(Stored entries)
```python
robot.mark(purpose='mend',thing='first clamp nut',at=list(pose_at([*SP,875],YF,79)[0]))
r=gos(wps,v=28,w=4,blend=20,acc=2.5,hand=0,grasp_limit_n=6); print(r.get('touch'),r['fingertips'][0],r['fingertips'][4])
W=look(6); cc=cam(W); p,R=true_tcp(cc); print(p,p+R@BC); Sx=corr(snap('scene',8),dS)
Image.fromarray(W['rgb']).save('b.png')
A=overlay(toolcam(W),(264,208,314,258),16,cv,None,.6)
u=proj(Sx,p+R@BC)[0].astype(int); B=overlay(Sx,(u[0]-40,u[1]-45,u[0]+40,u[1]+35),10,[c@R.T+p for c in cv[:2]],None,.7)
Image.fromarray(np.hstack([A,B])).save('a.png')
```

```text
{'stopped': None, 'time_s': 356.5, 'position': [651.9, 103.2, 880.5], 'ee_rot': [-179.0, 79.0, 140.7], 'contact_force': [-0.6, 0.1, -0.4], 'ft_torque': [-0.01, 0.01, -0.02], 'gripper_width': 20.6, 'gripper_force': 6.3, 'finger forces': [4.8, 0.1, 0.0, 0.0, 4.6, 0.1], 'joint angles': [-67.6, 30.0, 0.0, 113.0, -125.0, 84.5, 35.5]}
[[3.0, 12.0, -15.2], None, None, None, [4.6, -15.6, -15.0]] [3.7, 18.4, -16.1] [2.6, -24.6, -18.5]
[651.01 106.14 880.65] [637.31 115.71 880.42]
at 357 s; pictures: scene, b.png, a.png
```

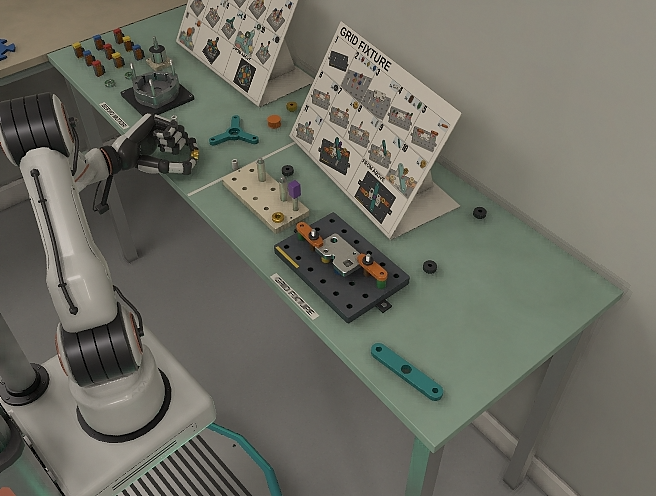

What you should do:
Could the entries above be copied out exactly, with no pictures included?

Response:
```python
robot.mark(purpose='mend',thing='first clamp nut',at=list(pose_at([*SP,875],YF,79)[0]))
r=gos(wps,v=28,w=4,blend=20,acc=2.5,hand=0,grasp_limit_n=6); print(r.get('touch'),r['fingertips'][0],r['fingertips'][4])
W=look(6); cc=cam(W); p,R=true_tcp(cc); print(p,p+R@BC); Sx=corr(snap('scene',8),dS)
Image.fromarray(W['rgb']).save('b.png')
A=overlay(toolcam(W),(264,208,314,258),16,cv,None,.6)
u=proj(Sx,p+R@BC)[0].astype(int); B=overlay(Sx,(u[0]-40,u[1]-45,u[0]+40,u[1]+35),10,[c@R.T+p for c in cv[:2]],None,.7)
Image.fromarray(np.hstack([A,B])).save('a.png')
```

```text
{'stopped': None, 'time_s': 356.5, 'position': [651.9, 103.2, 880.5], 'ee_rot': [-179.0, 79.0, 140.7], 'contact_force': [-0.6, 0.1, -0.4], 'ft_torque': [-0.01, 0.01, -0.02], 'gripper_width': 20.6, 'gripper_force': 6.3, 'finger forces': [4.8, 0.1, 0.0, 0.0, 4.6, 0.1], 'joint angles': [-67.6, 30.0, 0.0, 113.0, -125.0, 84.5, 35.5]}
[[3.0, 12.0, -15.2], None, None, None, [4.6, -15.6, -15.0]] [3.7, 18.4, -16.1] [2.6, -24.6, -18.5]
[651.01 106.14 880.65] [637.31 115.71 880.42]
at 357 s; pictures: scene, b.png, a.png
```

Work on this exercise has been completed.